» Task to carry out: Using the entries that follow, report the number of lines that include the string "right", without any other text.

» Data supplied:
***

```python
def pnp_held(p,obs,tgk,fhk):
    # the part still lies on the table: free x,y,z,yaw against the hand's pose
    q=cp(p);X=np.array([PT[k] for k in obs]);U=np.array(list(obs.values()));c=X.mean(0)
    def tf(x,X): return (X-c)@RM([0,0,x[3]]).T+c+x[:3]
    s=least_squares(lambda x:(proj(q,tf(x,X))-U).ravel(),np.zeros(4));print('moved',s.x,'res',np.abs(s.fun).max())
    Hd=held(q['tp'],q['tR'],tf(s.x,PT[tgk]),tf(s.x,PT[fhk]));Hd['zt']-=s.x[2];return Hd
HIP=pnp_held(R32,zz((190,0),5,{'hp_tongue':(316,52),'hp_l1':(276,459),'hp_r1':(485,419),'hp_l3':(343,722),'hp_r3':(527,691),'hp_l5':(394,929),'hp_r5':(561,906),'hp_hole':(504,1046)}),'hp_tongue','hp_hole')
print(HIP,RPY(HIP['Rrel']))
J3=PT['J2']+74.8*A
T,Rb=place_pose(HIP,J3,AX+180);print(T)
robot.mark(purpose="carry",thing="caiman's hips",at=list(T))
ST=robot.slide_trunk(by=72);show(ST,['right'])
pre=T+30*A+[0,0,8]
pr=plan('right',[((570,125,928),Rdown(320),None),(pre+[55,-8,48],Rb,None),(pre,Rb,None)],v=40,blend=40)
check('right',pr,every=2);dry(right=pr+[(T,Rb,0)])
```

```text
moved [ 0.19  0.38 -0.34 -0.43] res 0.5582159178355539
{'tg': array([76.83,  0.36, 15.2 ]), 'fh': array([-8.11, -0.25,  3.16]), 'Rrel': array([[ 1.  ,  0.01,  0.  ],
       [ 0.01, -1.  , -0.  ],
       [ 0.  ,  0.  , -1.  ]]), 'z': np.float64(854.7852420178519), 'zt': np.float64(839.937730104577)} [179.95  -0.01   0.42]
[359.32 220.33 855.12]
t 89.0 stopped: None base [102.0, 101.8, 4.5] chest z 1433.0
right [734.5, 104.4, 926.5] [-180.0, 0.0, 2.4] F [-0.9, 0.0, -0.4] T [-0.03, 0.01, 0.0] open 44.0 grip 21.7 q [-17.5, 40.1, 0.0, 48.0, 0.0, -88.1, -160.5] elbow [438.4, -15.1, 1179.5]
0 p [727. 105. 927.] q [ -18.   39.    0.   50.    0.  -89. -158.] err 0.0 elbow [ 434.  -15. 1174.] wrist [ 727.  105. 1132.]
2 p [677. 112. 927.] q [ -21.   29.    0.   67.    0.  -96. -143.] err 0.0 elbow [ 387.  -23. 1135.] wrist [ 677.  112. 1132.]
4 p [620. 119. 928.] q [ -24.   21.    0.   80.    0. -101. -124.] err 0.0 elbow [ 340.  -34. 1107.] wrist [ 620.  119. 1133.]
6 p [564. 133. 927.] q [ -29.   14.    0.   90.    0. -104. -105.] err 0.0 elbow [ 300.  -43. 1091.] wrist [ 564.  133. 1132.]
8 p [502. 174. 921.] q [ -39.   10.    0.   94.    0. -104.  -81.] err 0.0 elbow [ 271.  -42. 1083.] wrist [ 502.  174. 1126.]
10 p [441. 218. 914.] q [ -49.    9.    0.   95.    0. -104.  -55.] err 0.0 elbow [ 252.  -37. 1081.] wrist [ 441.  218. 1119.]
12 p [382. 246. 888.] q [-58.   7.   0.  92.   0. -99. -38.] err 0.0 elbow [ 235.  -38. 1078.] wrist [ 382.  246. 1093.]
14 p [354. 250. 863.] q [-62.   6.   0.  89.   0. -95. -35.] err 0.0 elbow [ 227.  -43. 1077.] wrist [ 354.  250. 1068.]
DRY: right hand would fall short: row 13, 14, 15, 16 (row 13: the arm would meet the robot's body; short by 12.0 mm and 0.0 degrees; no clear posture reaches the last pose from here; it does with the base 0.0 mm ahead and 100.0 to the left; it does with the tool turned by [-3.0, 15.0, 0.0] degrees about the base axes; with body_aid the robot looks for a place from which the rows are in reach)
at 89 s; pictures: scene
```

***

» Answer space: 5